Figure 3. The small impact of gene order on the orthogonal transcriptional system and the predictability of the related quantitative thermodynamic model
To demonstrate the benefits of the orthogonal transcriptional system, the research team optimized the gene expression dose of multiple subunits of virus-like particles using the quantitative thermodynamic model. Viral-like particles (VLP) are non-pathogenic nanoparticles composed of multiple proteins that cannot replicate. They have a wide range of potential applications in biomedical fields such as vaccines and drug delivery. The expression of multiple protein subunits is crucial for the assembly efficiency and immunogenicity of VLP. Therefore, the team investigated the programmability of expression and its impact on VLP yield. First, the authors validated that under appropriate expression dose conditions, the three key subunits of influenza A virus (hemagglutinin (HA), neuraminidase (NA), and matrix protein 1 (M1)) can form stable VLP. Then, they constructed two fusion genes (egfp-M1 and NA-mCherry) to quantitatively characterize the yield and integrity of VLP. Subsequently, they predicted the VLP yield for all preset promoter parameters and gene-specific parameters (a total of 157,464 groups) by the revised quantitative thermodynamic model. Through virtual screening and theoretical analysis, the research team found that high expression of the HA gene was harmful to the production of VLP, while the three genes with appropriate expression can produce more VLP particles. Finally, the team selected more than ten high-yield combinations for experimental verification, and found that all combinations produced more VLP particles, and the experimental results were consistent with the predicted values. The higher the predicted value, the better the experimental results.

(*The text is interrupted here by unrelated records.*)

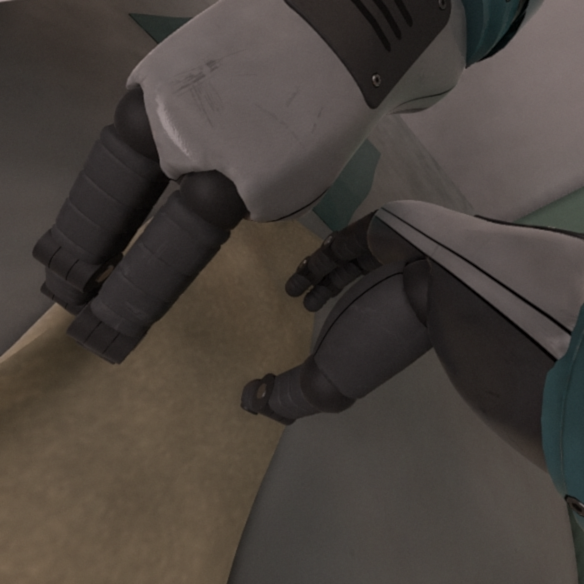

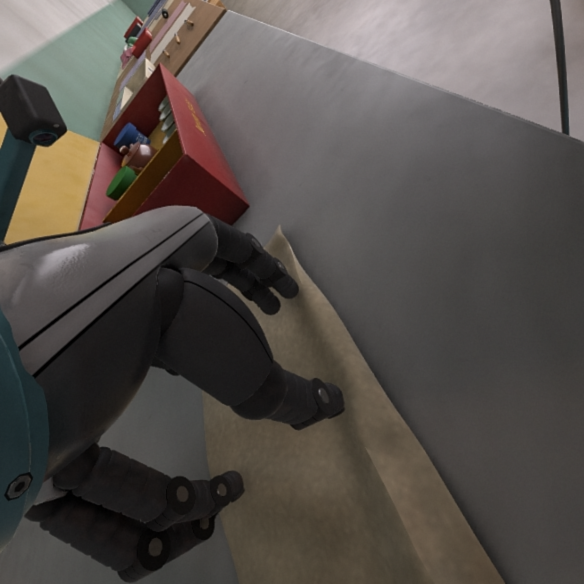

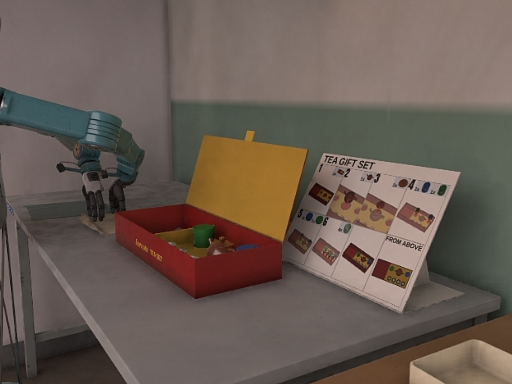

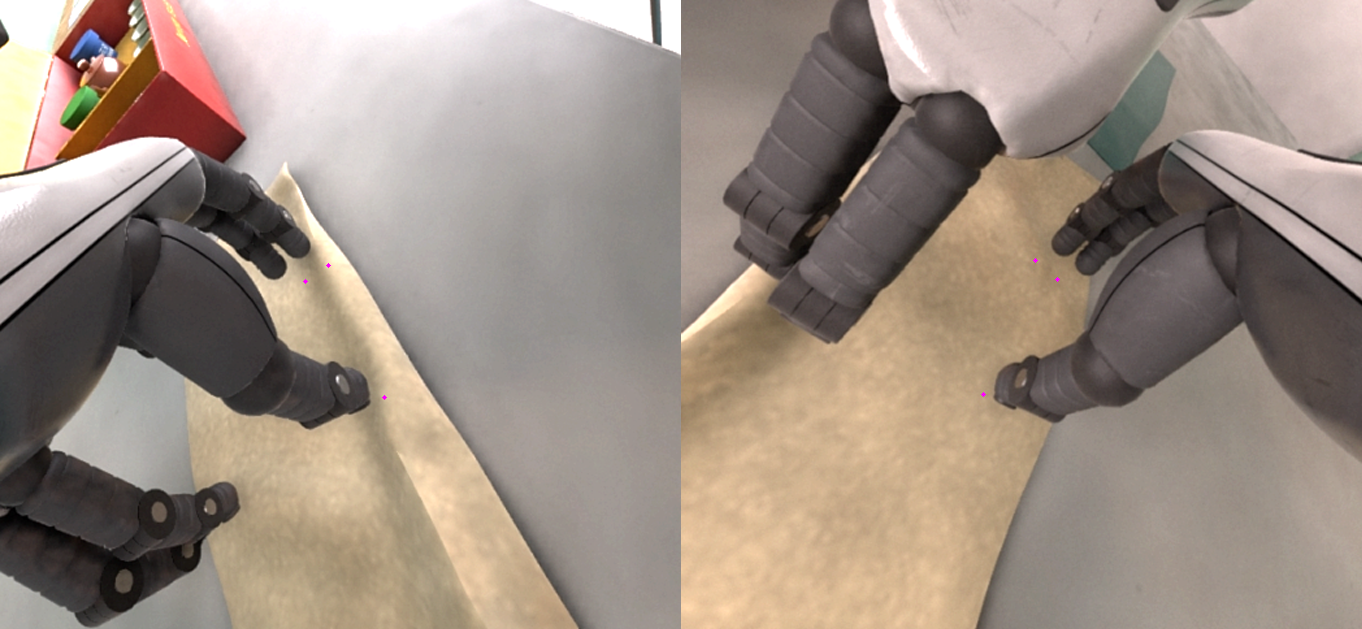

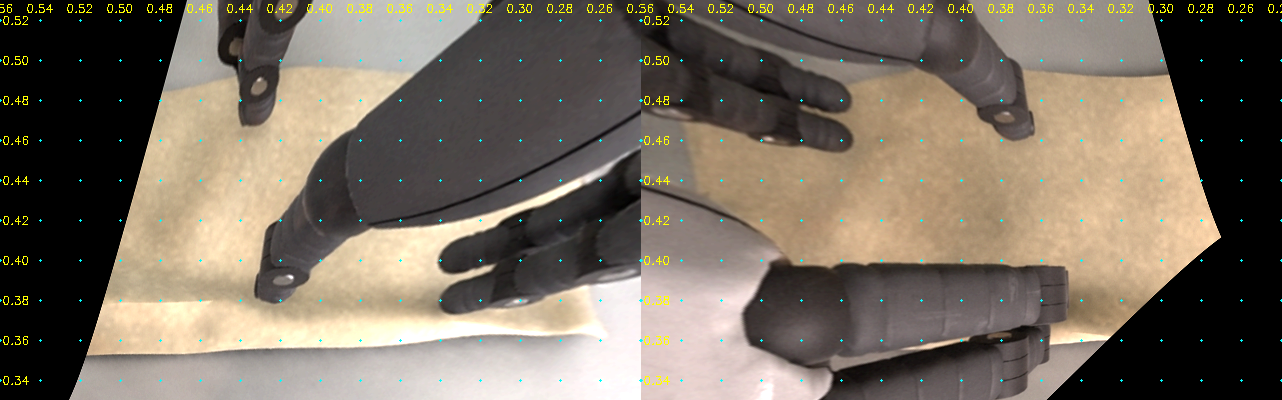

Figure 4. Predictable optimization and experimental verification of the expression dose of the three subunit genes of virus-like particles (VLP) of influenza A virus
In summary, in this study, a modular and programmable orthogonal transcriptional regulatory system was developed. In addition, the study also established a quantitative thermodynamic theoretical model based on intracellular resource competition and binding energy, which realized precise design and prediction of the expression dose of multiple genes in mammalian cells. By utilizing this orthogonal transcriptional system, the research team also successfully optimized the virus-like particles (VLP) of influenza A virus, providing potential for the development and production of new and efficient influenza A vaccines.
This work was sponsored by the National Key Research and Development Program, the National Natural Science Foundation of China, the Priority Program of the Chinese Academy of Sciences, the Youth Cross Team Program, and Shenzhen Institute of Synthetic Biology.